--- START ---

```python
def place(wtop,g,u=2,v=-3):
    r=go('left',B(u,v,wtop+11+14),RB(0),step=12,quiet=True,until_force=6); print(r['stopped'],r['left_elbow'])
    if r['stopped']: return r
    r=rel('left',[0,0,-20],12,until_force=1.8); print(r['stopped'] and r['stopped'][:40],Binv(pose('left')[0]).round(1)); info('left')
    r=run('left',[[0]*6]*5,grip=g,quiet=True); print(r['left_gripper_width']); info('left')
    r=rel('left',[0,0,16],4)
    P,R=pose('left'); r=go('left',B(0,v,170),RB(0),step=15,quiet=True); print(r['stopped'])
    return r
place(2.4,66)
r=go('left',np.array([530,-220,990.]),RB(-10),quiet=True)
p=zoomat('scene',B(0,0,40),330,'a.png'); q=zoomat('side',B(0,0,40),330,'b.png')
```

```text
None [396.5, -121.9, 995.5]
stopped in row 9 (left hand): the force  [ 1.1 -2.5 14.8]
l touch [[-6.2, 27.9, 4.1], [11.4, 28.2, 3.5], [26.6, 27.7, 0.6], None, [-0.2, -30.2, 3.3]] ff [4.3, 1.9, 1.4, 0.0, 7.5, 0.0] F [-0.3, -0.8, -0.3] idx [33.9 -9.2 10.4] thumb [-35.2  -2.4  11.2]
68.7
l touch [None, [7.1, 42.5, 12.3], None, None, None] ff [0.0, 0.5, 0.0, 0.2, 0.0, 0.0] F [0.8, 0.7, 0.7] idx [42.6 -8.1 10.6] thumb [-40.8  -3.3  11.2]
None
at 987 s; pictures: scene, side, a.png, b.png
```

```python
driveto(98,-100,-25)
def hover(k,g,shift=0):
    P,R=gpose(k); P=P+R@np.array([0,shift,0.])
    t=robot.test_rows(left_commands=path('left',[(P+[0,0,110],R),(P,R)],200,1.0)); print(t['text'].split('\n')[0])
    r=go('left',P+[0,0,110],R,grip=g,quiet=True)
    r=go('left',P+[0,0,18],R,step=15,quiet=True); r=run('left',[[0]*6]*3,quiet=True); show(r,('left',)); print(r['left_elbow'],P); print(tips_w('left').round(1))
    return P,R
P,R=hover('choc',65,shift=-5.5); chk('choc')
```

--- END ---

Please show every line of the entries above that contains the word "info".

    r=rel('left',[0,0,-20],12,until_force=1.8); print(r['stopped'] and r['stopped'][:40],Binv(pose('left')[0]).round(1)); info('left')
    r=run('left',[[0]*6]*5,grip=g,quiet=True); print(r['left_gripper_width']); info('left')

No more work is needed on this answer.